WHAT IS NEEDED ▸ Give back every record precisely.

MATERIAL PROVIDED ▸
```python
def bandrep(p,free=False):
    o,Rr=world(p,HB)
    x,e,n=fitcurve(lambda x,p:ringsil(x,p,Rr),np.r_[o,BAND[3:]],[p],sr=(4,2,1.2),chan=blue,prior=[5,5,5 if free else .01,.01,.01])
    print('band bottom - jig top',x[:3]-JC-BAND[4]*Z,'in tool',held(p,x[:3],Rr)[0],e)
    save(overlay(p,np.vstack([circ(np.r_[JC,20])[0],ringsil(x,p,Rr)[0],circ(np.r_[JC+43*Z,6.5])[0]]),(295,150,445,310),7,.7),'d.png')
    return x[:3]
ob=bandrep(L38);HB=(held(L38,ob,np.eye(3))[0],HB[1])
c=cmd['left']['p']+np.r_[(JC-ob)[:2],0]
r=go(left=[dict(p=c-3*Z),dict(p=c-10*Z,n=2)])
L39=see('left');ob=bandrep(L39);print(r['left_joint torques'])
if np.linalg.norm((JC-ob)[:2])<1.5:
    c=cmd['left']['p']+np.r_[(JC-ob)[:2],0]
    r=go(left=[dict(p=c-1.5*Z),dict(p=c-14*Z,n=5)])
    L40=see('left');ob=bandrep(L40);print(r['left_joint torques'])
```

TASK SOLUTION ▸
```python
def bandrep(p,free=False):
    o,Rr=world(p,HB)
    x,e,n=fitcurve(lambda x,p:ringsil(x,p,Rr),np.r_[o,BAND[3:]],[p],sr=(4,2,1.2),chan=blue,prior=[5,5,5 if free else .01,.01,.01])
    print('band bottom - jig top',x[:3]-JC-BAND[4]*Z,'in tool',held(p,x[:3],Rr)[0],e)
    save(overlay(p,np.vstack([circ(np.r_[JC,20])[0],ringsil(x,p,Rr)[0],circ(np.r_[JC+43*Z,6.5])[0]]),(295,150,445,310),7,.7),'d.png')
    return x[:3]
ob=bandrep(L38);HB=(held(L38,ob,np.eye(3))[0],HB[1])
c=cmd['left']['p']+np.r_[(JC-ob)[:2],0]
r=go(left=[dict(p=c-3*Z),dict(p=c-10*Z,n=2)])
L39=see('left');ob=bandrep(L39);print(r['left_joint torques'])
if np.linalg.norm((JC-ob)[:2])<1.5:
    c=cmd['left']['p']+np.r_[(JC-ob)[:2],0]
    r=go(left=[dict(p=c-1.5*Z),dict(p=c-14*Z,n=5)])
    L40=see('left');ob=bandrep(L40);print(r['left_joint torques'])
```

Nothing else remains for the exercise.